Ora, mande-se ela para o Banco do Brasil ou para o Tesouro Nacional, serão os contribuintes, quer sob a forma de mais impostos, diretos ou indiretos, e/ou mais inflação, dado o efeito desastroso do "pindura rural" sobre as contas públicas. Desnecessário dizer que esta é "solução" inteiramente inaceitável.
Mas qual é então a solução aceitável? Sendo impossível defini-la previamente, importa assinalar as condições necessárias para estabelecê-la em patamar adequado: i) a solução aceitável não pode aderir ao "particularismo" da bancada ruralista; ii) deve contemplar o ataque efetivo à causa do elevado custo financeiro no Brasil, problema que afeta não só o setor primário, mas toda a economia brasileira. A causa, não é segredo, está no desequilíbrio estrutural das contas públicas.

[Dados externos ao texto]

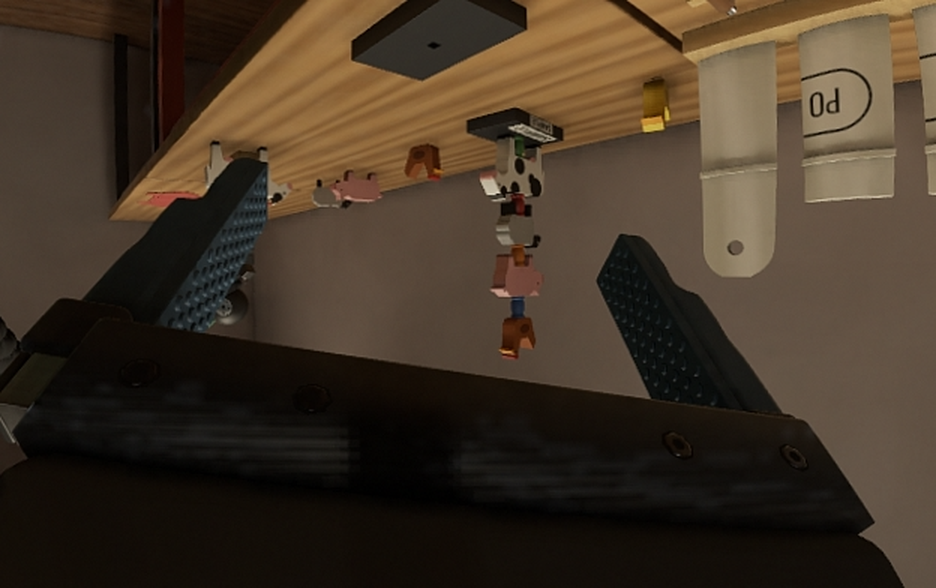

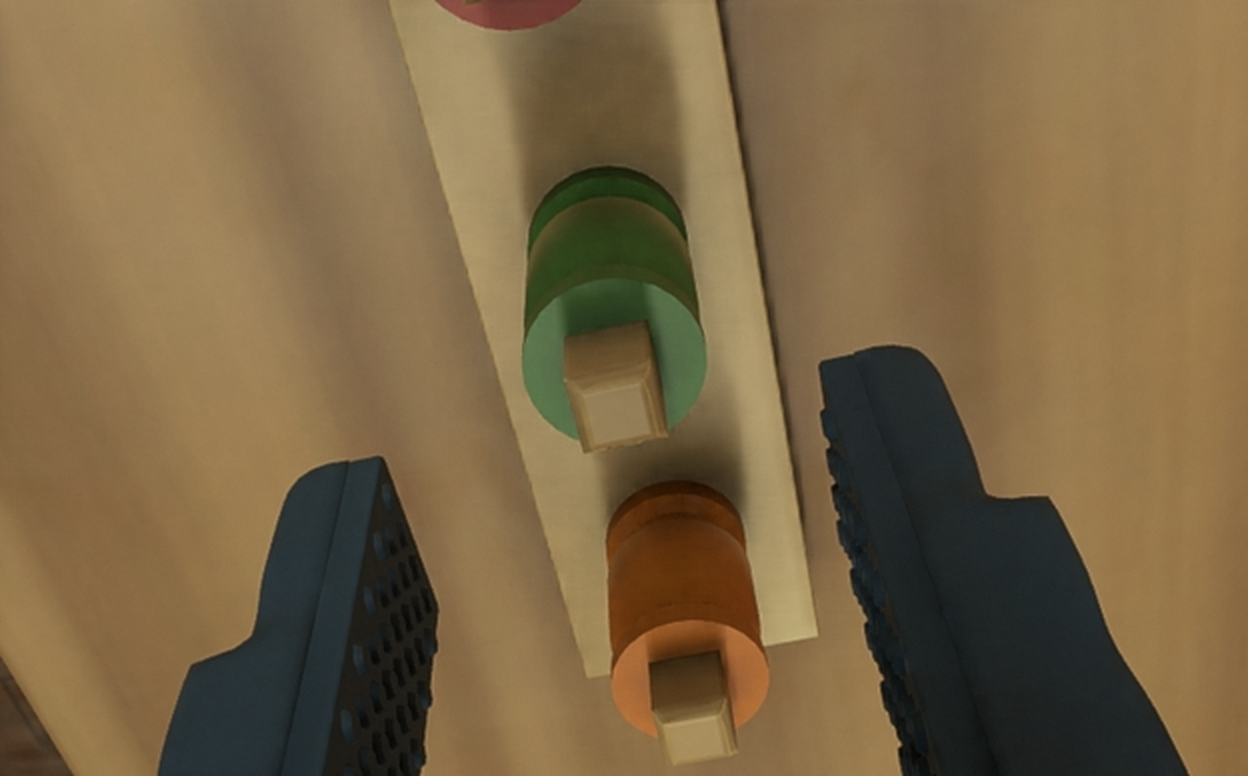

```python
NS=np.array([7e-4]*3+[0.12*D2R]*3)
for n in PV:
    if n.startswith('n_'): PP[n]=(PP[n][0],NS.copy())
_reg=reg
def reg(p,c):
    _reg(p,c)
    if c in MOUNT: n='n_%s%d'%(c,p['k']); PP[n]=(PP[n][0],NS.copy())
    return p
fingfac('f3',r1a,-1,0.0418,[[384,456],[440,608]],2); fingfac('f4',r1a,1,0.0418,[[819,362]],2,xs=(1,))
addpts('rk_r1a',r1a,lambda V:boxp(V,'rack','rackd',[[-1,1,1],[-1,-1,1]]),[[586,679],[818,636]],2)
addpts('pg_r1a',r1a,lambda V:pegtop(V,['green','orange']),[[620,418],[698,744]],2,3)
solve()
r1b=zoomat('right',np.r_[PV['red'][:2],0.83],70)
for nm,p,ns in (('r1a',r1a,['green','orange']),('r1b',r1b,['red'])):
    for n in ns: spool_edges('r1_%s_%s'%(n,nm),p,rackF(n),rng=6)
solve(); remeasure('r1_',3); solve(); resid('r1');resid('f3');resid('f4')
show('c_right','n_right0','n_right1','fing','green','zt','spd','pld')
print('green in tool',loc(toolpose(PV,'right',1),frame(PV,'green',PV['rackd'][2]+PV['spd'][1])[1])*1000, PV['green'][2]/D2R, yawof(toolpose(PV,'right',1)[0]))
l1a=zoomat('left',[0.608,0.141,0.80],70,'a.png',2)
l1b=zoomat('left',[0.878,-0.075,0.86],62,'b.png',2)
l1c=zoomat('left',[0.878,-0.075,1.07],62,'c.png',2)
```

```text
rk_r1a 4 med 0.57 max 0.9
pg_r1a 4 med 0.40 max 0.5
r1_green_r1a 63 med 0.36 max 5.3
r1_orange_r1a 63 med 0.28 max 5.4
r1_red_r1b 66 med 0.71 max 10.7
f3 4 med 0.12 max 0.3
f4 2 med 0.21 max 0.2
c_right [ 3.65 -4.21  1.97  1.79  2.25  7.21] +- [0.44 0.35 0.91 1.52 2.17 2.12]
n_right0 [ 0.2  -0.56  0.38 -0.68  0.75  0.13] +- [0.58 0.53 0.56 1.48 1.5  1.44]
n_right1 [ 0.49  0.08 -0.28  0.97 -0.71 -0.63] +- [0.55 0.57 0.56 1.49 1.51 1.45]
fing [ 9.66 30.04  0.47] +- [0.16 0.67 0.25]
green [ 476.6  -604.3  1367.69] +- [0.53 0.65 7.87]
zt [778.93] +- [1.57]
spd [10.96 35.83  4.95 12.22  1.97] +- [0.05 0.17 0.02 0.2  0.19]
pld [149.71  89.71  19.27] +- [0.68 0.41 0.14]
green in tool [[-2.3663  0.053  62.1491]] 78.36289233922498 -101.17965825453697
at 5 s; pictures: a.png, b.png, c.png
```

O "particularismo" da bancada ruralista expressa visão míope do problema, na pior tradição de certa elite brasileira.
Cedesse o governo à pressão que vem exercendo, haveria benefício temporário para o setor, em especial para uma minoria de proprietários rurais pouco afeitos ao pagamento de empréstimos (dados do Banco do Brasil indicam que apenas 0,3% dos tomadores de crédito respondem por 70% do valor dos calotes aplicados). À custa, porém, do Plano Real e da viabilidade futura de todo e qualquer financiamento adequado à agricultura.
É, portanto, não só do interesse do país, como também do interesse da vasta maioria dos produtores rurais, que a solução se faça pelo ataque à causa e não pela supressão artificial e socialmente nefasta do sintoma.
Se queremos e precisamos de taxas de juros em patamares "civilizados", ponhamo-nos então de acordo sobre a reforma da Previdência, sem recuar diante do primeiro obstáculo, ponhamo-nos de acordo também sobre todas as demais reformas de natureza fiscal, com espírito público e visão de longo prazo.
Fora daí, é a reprise do velho hábito de sorver recursos do Tesouro e socializar prejuízos, que destruiu as finanças do Estado e fez decolar as taxas de juros.
Acabar de vez com este vezo secular de certa elite predatória não é tarefa exclusiva do atual governo, que a vem cumprindo corajosamente, mas de todos os que, no Congresso, apóiam seus mandatos na defesa dos interesses gerais dos contribuintes.